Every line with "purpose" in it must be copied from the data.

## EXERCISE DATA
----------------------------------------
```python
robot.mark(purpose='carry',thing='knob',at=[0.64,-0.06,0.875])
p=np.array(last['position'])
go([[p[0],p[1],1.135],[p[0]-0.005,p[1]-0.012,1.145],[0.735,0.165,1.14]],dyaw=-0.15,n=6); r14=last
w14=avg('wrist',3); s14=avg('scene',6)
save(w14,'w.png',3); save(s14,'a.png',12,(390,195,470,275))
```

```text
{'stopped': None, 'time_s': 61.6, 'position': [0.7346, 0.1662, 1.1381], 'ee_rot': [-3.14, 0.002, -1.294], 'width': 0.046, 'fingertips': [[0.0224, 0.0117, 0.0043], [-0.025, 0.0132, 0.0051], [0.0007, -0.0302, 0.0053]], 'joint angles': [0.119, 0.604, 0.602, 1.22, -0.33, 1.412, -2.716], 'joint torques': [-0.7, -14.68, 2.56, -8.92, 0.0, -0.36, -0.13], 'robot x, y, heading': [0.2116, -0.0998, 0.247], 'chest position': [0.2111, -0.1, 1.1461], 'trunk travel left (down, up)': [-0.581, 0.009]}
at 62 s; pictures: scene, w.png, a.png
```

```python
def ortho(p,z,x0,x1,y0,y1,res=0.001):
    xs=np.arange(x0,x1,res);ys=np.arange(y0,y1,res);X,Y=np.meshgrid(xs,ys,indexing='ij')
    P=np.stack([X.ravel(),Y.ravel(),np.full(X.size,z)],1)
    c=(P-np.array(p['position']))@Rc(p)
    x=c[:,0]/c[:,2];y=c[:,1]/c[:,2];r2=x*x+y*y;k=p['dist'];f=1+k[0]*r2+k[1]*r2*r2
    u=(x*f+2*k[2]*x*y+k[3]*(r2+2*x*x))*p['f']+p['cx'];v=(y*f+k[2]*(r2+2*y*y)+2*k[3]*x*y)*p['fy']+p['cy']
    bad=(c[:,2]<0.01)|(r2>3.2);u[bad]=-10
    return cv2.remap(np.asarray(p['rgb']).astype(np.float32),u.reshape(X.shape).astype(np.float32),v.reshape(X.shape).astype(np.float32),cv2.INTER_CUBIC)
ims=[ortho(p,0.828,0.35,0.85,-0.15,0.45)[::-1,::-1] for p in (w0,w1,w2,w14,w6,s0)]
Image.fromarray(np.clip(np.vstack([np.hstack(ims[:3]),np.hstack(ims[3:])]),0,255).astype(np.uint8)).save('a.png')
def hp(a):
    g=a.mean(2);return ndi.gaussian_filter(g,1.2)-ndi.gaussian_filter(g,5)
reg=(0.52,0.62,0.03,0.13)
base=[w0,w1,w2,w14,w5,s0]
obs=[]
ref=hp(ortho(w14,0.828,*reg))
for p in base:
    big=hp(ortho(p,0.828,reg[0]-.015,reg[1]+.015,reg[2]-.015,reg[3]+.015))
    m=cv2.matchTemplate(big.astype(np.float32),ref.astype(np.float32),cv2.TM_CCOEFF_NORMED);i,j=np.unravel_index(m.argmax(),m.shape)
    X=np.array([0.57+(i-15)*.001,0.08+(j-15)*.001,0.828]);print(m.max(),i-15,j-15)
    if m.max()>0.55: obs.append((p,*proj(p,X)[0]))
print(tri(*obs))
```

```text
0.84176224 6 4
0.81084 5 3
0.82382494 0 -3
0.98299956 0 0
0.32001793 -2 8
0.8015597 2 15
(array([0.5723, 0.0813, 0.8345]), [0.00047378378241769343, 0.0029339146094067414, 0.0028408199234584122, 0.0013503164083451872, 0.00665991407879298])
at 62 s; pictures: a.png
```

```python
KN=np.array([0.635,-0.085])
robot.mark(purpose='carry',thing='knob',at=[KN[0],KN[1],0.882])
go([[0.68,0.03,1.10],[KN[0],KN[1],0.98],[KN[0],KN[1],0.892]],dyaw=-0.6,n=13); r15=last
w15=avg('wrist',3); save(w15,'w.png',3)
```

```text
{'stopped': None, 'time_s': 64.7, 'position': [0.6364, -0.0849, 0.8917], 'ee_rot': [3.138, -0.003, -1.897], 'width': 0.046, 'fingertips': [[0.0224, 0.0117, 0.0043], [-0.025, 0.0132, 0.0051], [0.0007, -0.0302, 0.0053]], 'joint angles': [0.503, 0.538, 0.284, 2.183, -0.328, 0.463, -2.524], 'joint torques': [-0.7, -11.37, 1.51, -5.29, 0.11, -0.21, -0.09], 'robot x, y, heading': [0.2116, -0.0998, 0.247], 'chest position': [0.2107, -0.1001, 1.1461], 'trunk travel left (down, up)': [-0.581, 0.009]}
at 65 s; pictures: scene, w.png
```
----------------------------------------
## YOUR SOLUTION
robot.mark(purpose='carry',thing='knob',at=[0.64,-0.06,0.875])
robot.mark(purpose='carry',thing='knob',at=[KN[0],KN[1],0.882])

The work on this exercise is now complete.